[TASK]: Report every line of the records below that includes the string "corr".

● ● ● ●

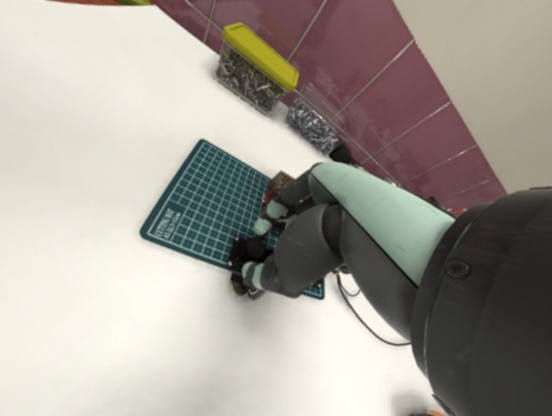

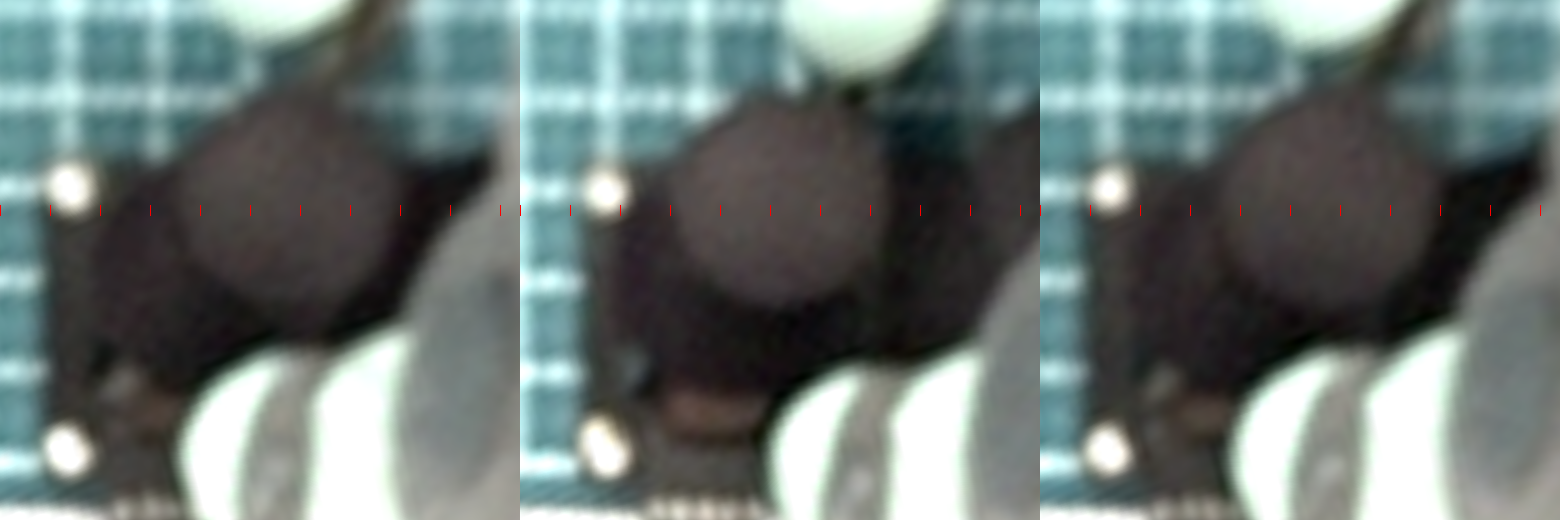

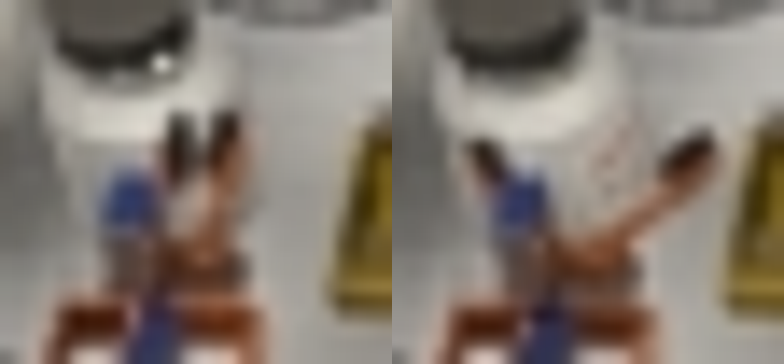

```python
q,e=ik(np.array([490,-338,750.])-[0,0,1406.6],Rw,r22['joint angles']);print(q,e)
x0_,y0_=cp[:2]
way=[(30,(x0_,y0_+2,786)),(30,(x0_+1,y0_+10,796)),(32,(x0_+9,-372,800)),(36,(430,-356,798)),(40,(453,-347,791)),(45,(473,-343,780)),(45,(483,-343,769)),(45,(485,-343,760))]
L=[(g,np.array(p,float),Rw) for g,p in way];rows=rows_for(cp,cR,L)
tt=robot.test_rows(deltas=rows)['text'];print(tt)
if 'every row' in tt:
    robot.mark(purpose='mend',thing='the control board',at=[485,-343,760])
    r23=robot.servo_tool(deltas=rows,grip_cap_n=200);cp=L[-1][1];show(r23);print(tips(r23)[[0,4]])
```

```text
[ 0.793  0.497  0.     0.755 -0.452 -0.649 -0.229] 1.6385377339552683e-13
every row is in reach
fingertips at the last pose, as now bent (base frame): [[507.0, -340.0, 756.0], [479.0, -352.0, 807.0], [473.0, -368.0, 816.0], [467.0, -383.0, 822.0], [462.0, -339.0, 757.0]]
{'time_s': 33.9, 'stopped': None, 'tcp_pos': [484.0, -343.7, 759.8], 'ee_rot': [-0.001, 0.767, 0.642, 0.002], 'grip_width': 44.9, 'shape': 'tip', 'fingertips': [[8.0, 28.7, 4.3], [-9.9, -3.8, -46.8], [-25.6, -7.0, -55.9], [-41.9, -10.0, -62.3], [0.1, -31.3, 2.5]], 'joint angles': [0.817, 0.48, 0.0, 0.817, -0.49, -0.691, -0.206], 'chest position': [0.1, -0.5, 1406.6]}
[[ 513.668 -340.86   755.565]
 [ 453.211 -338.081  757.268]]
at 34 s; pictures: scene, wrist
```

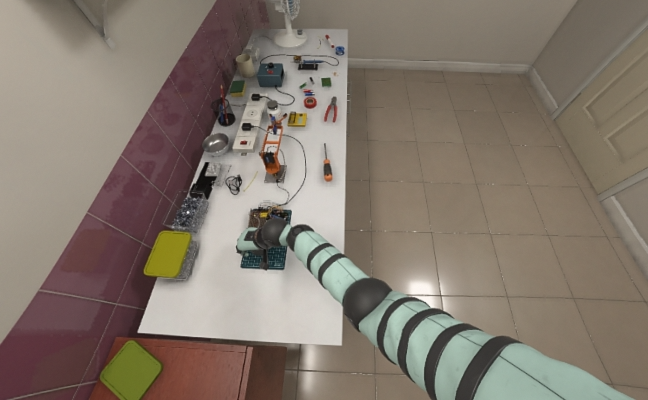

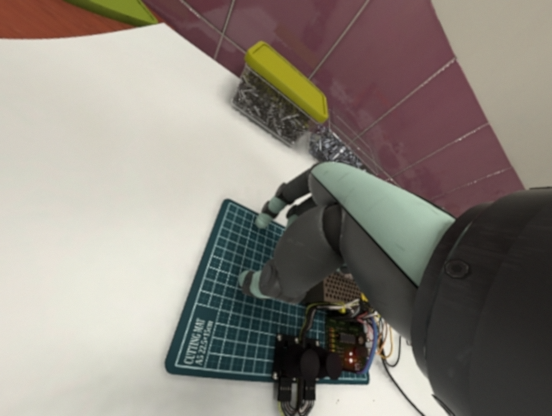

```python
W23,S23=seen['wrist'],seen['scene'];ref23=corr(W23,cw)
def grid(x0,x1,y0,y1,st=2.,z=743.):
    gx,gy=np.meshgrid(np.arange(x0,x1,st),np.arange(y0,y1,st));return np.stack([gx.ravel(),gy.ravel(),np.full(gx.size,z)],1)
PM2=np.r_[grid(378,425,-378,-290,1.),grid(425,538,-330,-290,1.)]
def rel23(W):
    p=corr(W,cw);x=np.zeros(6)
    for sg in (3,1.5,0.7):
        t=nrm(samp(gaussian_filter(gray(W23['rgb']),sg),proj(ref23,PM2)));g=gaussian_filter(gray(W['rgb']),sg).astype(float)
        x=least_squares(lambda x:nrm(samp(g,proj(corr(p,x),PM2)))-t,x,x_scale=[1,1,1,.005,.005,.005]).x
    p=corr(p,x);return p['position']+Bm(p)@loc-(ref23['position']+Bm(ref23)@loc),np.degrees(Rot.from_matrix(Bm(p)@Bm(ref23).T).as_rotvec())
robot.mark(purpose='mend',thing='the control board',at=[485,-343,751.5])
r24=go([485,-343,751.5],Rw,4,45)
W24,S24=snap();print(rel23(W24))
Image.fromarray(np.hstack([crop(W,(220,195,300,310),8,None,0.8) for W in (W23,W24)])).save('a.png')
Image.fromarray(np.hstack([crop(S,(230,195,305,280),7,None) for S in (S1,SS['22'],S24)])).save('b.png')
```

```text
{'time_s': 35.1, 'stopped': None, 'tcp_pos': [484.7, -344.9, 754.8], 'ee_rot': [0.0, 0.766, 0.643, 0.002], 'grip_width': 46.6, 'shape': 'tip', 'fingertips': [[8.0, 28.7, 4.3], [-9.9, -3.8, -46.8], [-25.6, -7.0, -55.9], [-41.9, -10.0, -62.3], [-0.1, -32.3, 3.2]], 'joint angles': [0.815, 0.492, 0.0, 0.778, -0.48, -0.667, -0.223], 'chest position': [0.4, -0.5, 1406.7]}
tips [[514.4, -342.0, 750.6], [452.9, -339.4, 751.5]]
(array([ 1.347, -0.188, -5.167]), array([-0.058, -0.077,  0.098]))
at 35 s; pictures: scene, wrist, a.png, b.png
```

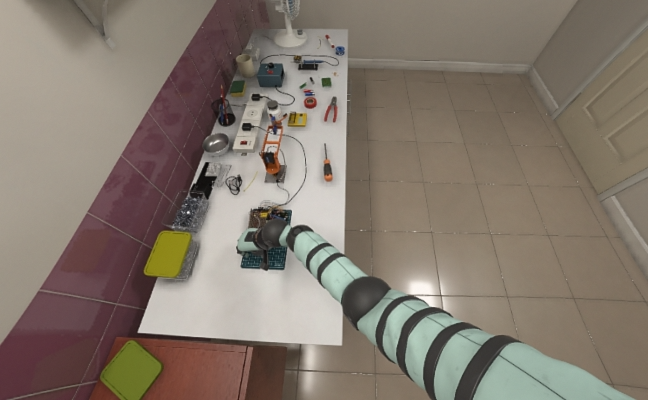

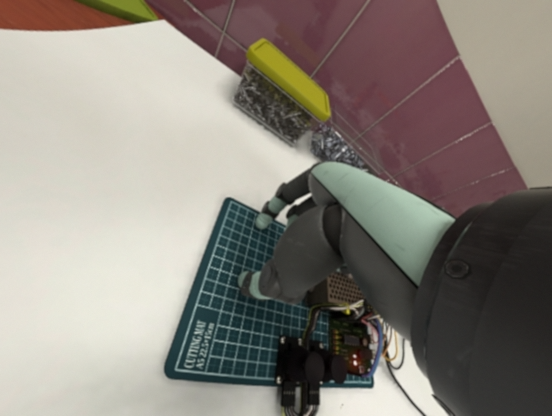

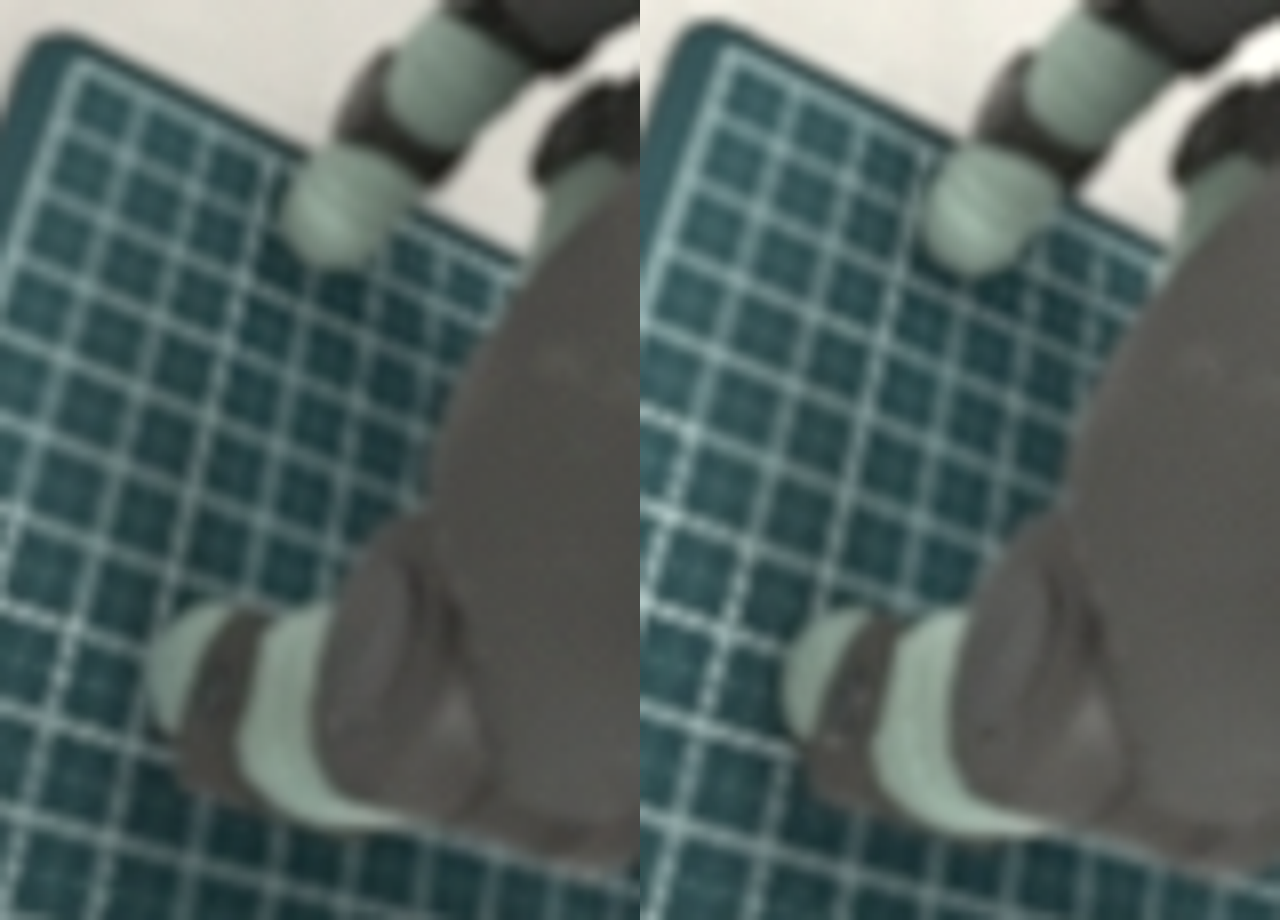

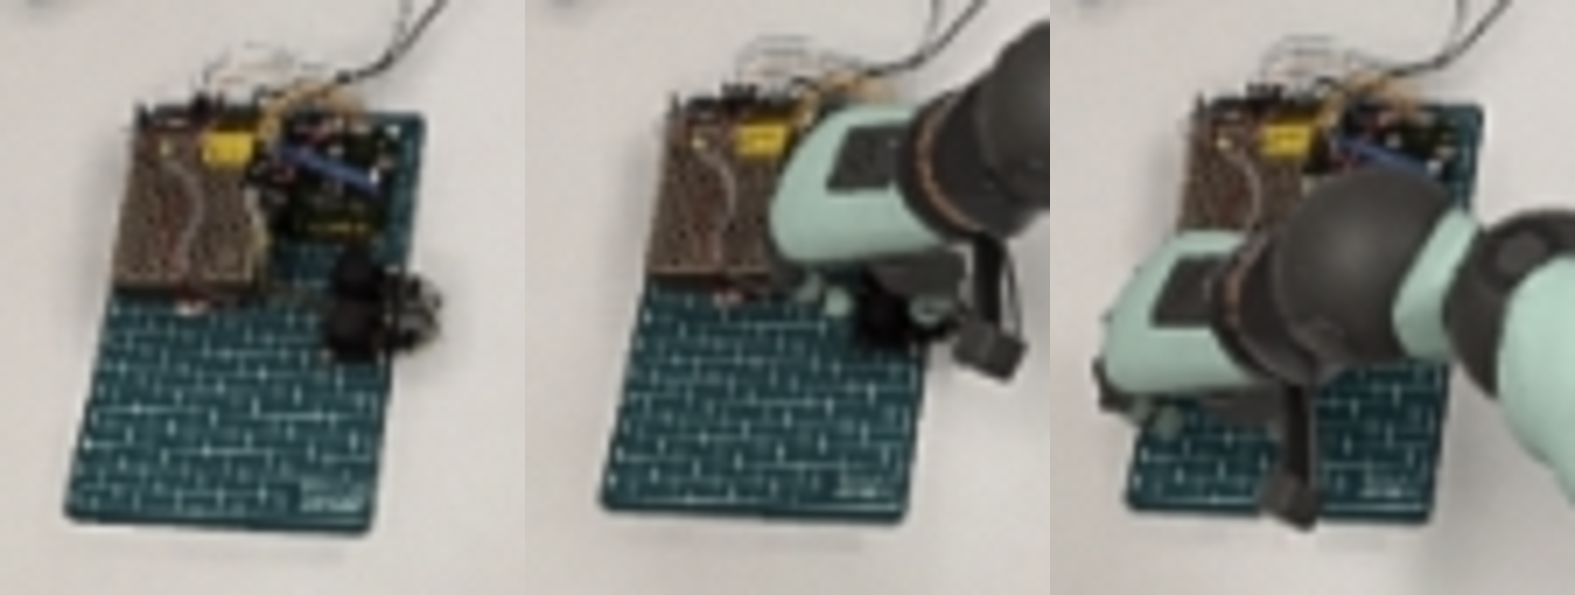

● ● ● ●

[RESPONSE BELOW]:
W23,S23=seen['wrist'],seen['scene'];ref23=corr(W23,cw)
    p=corr(W,cw);x=np.zeros(6)
        x=least_squares(lambda x:nrm(samp(g,proj(corr(p,x),PM2)))-t,x,x_scale=[1,1,1,.005,.005,.005]).x
    p=corr(p,x);return p['position']+Bm(p)@loc-(ref23['position']+Bm(ref23)@loc),np.degrees(Rot.from_matrix(Bm(p)@Bm(ref23).T).as_rotvec())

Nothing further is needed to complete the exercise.